Knocking out Halifax was, said Sherwood, "as satisfying as any win in my career". Really? "Absolutely. Most of the younger lads have never been to the first round and the look on their faces said it all," he explained. "We had champagne in the dressing-room and crates of lager - it was a massive thing for the club."

Why does he continue to put himself in the firing line?

"Because playing gives me an incredible buzz," he replied, almost affronted.

"I do feel the aches and strains the day after a game more than I used to, and I know I'm not going to get any better at my age. But experience is crucial in my position and I like to think mine has helped Gainsborough."

They are likely to need it at Sincil Bank. A century ago, in their inaugural Football League campaign, Trinity routed Lincoln 7-0 and later beat them 5-1 in the Cup. They also won 3-0 in a friendly last summer, though Sherwood and Moss know that history, ancient or modern, will have no bearing on the outcome.

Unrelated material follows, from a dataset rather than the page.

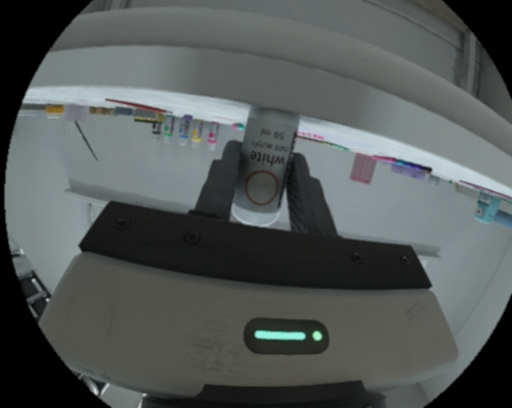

Delving further into his catalogue of Cup disappointments for an example of what Gainsborough might achieve, Sherwood recalled Northampton succumbing at home to Bromsgrove. "It's not a nice experience for a full-time pro to lose to non-League opposition. You feel humiliated."

When Watford were shaking up the elite with their route-one football, Sherwood's booming clearances launched many an attack. He even scored at Coventry but can no longer kick so far. "If I could," he reflected, "I'd probably be playing for Lincoln rather than Gainsborough, given John Beck's reputation for the long-ball game."

The humour, like the hunger, has clearly survived that Gray day at Wembley.